Cervical cancer remains the most common
cancer among women living in developing countries, largely because of the failure either to initiate or sustain effective
cervical-cancer screening programmes. This potentially preventable and curable
cancer continues to cause high mortality among relatively young women residing in low-resource countries. Cytology as a screening test, linked with a robust healthcare infrastructure, has significantly affected
cervical cancer prevention in countries that have had sufficient resources to establish and sustain well-conducted programmes. The failure to establish such programmes has stimulated a large body of research into alternative screening tests and approaches to
cervical-cancer prevention.

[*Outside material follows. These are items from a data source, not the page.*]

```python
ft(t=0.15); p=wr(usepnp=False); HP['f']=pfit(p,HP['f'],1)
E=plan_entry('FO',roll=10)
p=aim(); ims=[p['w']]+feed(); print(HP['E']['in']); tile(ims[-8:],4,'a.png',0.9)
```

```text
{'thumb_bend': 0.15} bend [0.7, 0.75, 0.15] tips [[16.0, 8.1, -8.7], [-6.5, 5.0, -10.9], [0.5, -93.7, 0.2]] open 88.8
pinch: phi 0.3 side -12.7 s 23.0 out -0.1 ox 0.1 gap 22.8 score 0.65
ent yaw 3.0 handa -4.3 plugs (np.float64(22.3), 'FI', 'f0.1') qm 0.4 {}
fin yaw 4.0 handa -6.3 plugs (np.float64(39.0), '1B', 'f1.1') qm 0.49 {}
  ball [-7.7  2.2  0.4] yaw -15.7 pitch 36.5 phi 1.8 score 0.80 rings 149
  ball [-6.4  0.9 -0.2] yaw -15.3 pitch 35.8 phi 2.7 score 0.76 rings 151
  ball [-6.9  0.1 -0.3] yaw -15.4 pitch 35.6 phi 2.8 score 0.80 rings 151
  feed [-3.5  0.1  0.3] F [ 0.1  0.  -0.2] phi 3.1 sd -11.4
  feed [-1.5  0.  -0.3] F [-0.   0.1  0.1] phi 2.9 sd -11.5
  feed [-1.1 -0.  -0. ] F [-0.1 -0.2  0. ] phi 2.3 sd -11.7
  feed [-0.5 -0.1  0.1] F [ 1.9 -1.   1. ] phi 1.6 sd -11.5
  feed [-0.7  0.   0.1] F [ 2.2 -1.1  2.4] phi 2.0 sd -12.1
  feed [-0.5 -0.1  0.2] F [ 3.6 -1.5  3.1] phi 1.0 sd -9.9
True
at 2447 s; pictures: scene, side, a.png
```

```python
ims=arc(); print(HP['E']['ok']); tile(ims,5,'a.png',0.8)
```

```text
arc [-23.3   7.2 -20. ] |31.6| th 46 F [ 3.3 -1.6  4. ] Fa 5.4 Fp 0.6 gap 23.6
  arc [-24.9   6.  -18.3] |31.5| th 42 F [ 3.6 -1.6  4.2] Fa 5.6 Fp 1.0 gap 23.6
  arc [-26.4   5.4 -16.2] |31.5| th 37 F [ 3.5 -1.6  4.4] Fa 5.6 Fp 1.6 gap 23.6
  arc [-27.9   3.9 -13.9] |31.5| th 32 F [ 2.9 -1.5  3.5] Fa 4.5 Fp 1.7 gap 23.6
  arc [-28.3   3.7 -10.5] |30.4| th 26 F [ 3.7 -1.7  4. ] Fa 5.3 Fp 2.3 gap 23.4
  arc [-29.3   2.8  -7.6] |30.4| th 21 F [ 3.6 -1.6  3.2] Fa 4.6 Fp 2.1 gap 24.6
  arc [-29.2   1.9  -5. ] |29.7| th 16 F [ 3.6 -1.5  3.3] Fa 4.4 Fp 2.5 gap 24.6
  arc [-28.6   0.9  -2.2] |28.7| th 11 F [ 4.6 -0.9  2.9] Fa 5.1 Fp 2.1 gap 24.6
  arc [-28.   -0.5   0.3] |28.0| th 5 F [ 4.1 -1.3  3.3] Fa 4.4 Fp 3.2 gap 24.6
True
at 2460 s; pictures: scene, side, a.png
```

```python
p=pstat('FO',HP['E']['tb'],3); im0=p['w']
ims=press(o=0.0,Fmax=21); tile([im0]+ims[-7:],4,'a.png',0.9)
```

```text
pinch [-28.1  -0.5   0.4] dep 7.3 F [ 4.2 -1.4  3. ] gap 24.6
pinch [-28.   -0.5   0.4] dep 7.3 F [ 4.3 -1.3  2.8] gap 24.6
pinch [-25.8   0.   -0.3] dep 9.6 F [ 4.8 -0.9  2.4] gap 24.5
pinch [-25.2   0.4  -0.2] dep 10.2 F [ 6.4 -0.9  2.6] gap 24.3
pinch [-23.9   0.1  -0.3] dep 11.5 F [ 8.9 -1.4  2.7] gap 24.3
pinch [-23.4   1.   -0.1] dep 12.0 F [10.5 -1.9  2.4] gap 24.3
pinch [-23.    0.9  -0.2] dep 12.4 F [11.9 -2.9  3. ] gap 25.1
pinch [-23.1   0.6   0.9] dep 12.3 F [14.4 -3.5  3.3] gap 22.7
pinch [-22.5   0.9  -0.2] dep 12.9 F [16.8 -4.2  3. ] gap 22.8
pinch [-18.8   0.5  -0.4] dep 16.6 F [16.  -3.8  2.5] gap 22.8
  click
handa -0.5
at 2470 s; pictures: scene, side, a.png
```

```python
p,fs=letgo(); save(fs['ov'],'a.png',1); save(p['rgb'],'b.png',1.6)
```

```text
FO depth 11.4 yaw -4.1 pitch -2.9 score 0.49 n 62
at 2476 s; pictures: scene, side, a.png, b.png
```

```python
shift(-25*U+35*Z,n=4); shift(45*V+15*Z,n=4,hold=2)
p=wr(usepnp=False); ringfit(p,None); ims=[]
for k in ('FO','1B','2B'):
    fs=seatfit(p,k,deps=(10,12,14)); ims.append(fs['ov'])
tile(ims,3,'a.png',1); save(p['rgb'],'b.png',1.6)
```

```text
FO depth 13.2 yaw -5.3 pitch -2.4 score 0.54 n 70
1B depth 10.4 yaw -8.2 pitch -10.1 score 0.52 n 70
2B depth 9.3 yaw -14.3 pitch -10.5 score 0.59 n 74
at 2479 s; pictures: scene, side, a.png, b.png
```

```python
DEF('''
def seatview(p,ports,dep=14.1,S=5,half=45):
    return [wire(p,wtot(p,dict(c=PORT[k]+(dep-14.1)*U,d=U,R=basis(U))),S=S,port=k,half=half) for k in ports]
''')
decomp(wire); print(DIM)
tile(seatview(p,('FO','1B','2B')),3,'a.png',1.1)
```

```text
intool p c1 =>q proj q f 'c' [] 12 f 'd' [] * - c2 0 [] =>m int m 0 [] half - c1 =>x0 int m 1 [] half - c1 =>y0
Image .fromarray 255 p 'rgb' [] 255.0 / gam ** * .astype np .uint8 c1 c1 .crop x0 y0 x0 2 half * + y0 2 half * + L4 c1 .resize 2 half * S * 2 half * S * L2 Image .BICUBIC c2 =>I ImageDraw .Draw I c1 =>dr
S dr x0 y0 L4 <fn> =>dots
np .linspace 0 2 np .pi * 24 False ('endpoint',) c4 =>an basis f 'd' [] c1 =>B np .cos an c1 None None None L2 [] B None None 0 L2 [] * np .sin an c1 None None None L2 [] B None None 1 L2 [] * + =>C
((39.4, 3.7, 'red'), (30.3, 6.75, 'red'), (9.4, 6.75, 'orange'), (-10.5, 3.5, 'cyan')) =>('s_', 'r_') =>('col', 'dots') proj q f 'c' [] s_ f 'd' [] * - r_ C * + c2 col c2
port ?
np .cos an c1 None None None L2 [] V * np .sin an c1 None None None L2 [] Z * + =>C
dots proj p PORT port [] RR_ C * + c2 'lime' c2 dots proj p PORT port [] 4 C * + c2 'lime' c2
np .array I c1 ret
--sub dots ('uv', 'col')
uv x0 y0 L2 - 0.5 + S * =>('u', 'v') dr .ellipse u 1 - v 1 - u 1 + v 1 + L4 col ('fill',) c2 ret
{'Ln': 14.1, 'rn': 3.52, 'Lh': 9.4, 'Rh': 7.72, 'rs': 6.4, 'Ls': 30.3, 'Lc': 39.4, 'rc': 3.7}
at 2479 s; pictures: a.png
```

Two of the most recent research methods have been visual inspection with
acetic acid and molecular testing for high-risk types of human papillomavirus
deoxyribonucleic acid. Visual inspection with
acetic acid has shown a great deal of promise in cross-sectional studies; however, in randomised-controlled trials, it has been shown to be significantly less effective in reducing
cervical cancer or its precursors. The development of point-of-care human papillomavirus or other highly sensitive tests for the prevention of
cervical cancer is imperative. It has also been clearly shown that linking testing or screening to treatment (so-called 'screen and treat') without the intervention of colposcopy or the need for sophisticated laboratories may potentially prevent
cervical cancer in large numbers of women.